Wow, I am absolutely stunned by your statement about the Medicare patients. How sad is that? Our facility was not like that. But I do remember being so busy and not having time to chat. And the residents were still trying to talk to you as you were backing out the door. I felt so guilty and I remember saying that I hope that my life never leads me to that stage in life. I hated, hated, hated that job. I did the best I could but I never felt that it was enough. I had a thirty patient assignment also. I remember just finishing my eight am meds and it was time to do 10's. I was also expected to help bathe, dress, toilet and feed patients. I also had IV's, tube feeds and dressing changes. Health care for our seniors has to change. They deserve more respect than this. And I worked for one of the most well respected nursing homes in the community.

I have been told that home care will be out of pocket.
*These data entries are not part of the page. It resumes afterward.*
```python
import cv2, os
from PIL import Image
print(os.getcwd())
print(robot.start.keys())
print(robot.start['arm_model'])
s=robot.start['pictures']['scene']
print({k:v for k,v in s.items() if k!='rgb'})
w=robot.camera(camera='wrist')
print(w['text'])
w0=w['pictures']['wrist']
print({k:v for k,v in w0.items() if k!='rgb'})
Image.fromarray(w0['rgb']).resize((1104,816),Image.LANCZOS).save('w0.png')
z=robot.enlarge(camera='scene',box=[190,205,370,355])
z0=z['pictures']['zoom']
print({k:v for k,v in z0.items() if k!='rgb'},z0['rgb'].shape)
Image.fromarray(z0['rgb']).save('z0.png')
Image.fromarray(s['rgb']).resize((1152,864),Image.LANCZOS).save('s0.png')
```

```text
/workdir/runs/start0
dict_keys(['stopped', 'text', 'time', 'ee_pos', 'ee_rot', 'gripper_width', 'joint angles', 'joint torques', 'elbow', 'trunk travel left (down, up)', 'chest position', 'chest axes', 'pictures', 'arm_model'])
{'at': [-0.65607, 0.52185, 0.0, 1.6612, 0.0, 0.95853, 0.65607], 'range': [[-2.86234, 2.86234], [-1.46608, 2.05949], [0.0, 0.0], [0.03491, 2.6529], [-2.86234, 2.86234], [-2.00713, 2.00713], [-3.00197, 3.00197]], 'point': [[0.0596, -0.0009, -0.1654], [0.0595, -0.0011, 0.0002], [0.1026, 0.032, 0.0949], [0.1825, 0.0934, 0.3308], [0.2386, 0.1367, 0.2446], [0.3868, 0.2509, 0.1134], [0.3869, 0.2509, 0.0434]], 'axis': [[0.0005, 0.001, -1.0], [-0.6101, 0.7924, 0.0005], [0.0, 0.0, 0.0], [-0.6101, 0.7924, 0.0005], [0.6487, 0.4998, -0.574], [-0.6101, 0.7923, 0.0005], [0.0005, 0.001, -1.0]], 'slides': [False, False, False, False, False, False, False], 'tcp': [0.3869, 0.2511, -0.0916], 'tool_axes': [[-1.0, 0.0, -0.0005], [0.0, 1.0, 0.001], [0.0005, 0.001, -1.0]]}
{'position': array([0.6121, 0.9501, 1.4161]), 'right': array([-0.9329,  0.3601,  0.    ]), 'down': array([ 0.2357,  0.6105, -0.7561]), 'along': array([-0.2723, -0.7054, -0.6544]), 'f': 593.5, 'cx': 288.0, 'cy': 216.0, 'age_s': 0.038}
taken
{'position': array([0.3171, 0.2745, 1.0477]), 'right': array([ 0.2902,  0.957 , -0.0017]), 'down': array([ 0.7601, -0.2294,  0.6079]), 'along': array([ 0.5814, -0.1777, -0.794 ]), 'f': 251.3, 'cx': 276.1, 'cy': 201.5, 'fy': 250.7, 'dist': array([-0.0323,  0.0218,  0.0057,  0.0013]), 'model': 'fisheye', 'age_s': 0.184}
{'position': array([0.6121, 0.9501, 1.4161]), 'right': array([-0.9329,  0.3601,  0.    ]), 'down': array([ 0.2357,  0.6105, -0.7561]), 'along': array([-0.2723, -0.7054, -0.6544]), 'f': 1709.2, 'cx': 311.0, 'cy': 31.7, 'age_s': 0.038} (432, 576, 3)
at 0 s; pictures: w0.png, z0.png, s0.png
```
I can get equipment but care is on my own unless she is in hospice. Right now she will have a visiting nurse for a few weeks but that is because she just got out of the hospital. Other things that bother me are that she occasionally has bladder/bowel accidents. I am a nurse but this is my mother. What a loss of dignity to have your daughter or son-in-law if I am not home to clean you up.

My mind is just boggled at the lack of assistance available. I can get a home health aide but that is at a price of ten dollars an hour. To some that may not sound like much but let me put it in perspective. We work ten hour days with one hour drive time for a total of twelve hours time lets say four days a week. Without any extra time for running late or family respite time that is $1920 a month out of our pocket. If I had that kind of money our dogs would have home care.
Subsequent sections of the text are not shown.